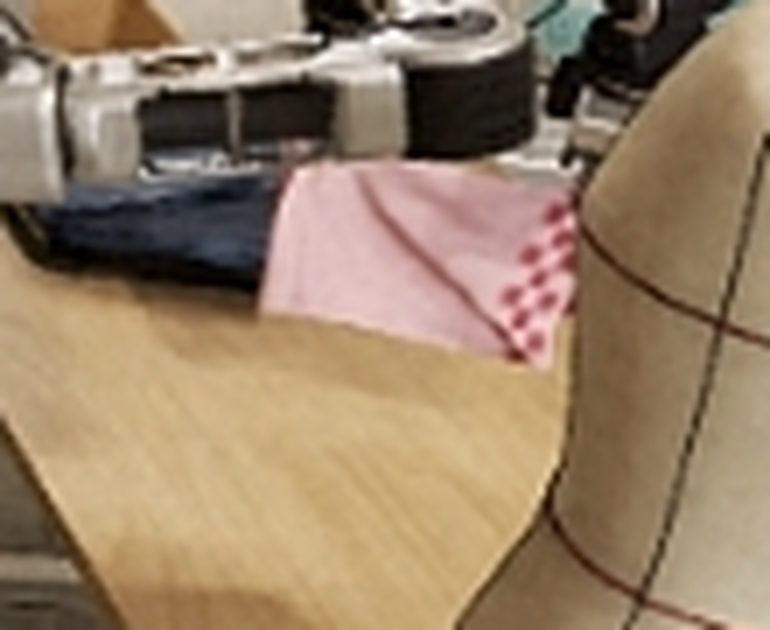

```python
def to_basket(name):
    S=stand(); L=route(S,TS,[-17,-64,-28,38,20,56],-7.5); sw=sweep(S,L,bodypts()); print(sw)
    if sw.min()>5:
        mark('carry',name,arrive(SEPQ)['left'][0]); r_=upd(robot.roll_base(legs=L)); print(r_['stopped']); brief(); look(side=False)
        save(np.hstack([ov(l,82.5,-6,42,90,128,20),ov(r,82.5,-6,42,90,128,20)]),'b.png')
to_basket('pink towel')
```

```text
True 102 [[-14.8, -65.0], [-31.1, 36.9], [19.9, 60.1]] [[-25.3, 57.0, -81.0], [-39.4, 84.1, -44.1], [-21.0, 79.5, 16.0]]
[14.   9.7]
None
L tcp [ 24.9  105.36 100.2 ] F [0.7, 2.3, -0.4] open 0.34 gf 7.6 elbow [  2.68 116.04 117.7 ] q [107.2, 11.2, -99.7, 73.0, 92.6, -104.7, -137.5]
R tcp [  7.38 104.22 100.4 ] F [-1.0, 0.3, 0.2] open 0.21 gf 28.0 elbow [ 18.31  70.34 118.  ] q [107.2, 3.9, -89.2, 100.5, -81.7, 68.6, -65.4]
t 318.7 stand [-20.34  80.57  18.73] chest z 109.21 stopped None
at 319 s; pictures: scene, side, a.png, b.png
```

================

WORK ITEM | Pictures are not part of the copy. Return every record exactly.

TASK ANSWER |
```python
def to_basket(name):
    S=stand(); L=route(S,TS,[-17,-64,-28,38,20,56],-7.5); sw=sweep(S,L,bodypts()); print(sw)
    if sw.min()>5:
        mark('carry',name,arrive(SEPQ)['left'][0]); r_=upd(robot.roll_base(legs=L)); print(r_['stopped']); brief(); look(side=False)
        save(np.hstack([ov(l,82.5,-6,42,90,128,20),ov(r,82.5,-6,42,90,128,20)]),'b.png')
to_basket('pink towel')
```

```text
True 102 [[-14.8, -65.0], [-31.1, 36.9], [19.9, 60.1]] [[-25.3, 57.0, -81.0], [-39.4, 84.1, -44.1], [-21.0, 79.5, 16.0]]
[14.   9.7]
None
L tcp [ 24.9  105.36 100.2 ] F [0.7, 2.3, -0.4] open 0.34 gf 7.6 elbow [  2.68 116.04 117.7 ] q [107.2, 11.2, -99.7, 73.0, 92.6, -104.7, -137.5]
R tcp [  7.38 104.22 100.4 ] F [-1.0, 0.3, 0.2] open 0.21 gf 28.0 elbow [ 18.31  70.34 118.  ] q [107.2, 3.9, -89.2, 100.5, -81.7, 68.6, -65.4]
t 318.7 stand [-20.34  80.57  18.73] chest z 109.21 stopped None
at 319 s; pictures: scene, side, a.png, b.png
```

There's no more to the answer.